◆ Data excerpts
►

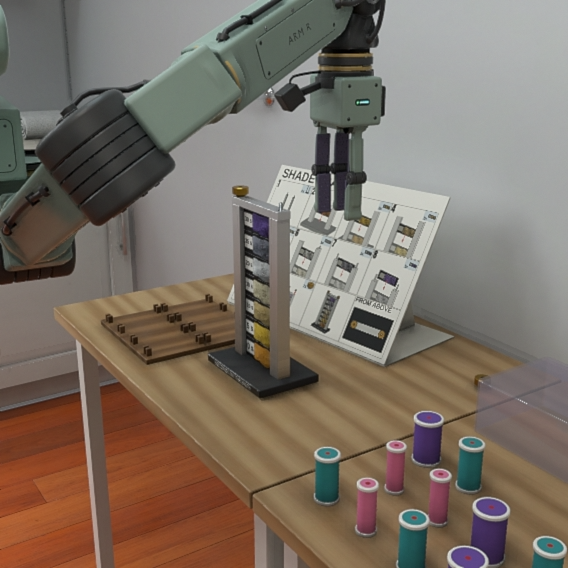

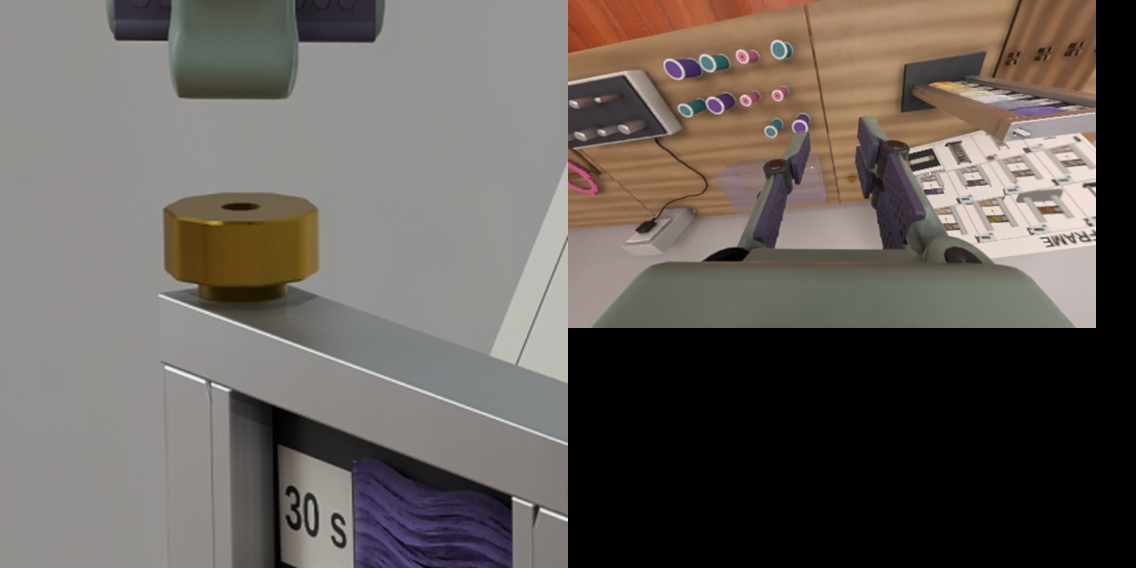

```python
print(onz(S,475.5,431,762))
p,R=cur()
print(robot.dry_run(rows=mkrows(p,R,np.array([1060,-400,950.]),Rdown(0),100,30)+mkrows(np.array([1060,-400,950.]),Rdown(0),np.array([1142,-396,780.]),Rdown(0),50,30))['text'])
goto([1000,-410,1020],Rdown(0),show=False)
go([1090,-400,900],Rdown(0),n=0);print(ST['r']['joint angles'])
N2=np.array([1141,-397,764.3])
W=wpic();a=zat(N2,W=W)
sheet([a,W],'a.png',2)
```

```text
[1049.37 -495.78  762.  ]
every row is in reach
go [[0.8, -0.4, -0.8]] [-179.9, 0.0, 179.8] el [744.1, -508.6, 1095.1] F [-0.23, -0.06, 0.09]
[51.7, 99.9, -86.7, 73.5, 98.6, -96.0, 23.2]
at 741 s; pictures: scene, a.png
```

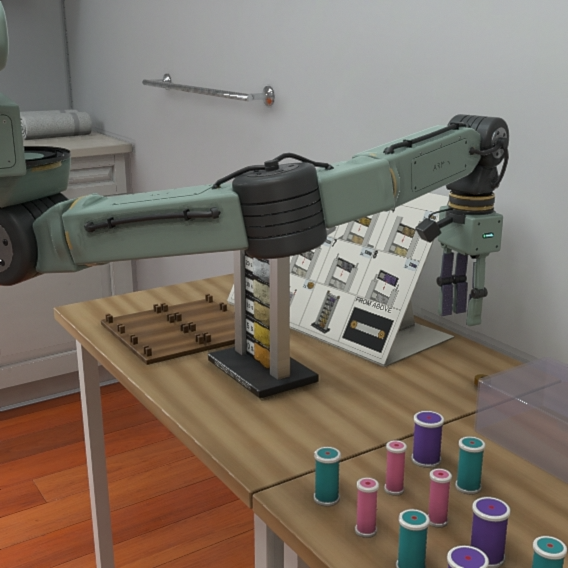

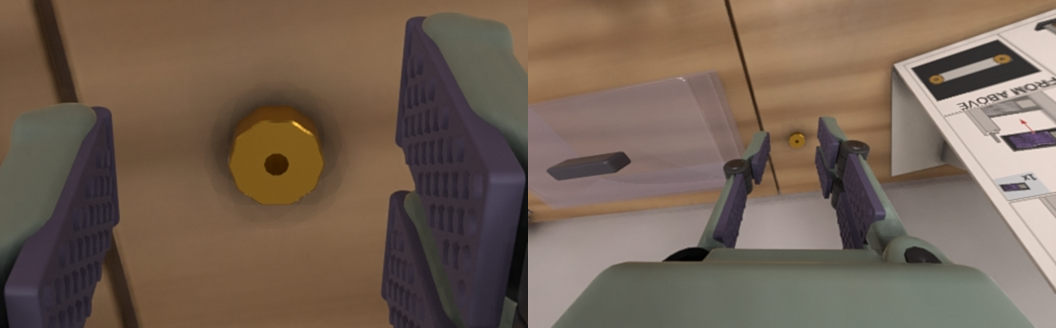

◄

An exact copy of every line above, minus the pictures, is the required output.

```python
print(onz(S,475.5,431,762))
p,R=cur()
print(robot.dry_run(rows=mkrows(p,R,np.array([1060,-400,950.]),Rdown(0),100,30)+mkrows(np.array([1060,-400,950.]),Rdown(0),np.array([1142,-396,780.]),Rdown(0),50,30))['text'])
goto([1000,-410,1020],Rdown(0),show=False)
go([1090,-400,900],Rdown(0),n=0);print(ST['r']['joint angles'])
N2=np.array([1141,-397,764.3])
W=wpic();a=zat(N2,W=W)
sheet([a,W],'a.png',2)
```

```text
[1049.37 -495.78  762.  ]
every row is in reach
go [[0.8, -0.4, -0.8]] [-179.9, 0.0, 179.8] el [744.1, -508.6, 1095.1] F [-0.23, -0.06, 0.09]
[51.7, 99.9, -86.7, 73.5, 98.6, -96.0, 23.2]
at 741 s; pictures: scene, a.png
```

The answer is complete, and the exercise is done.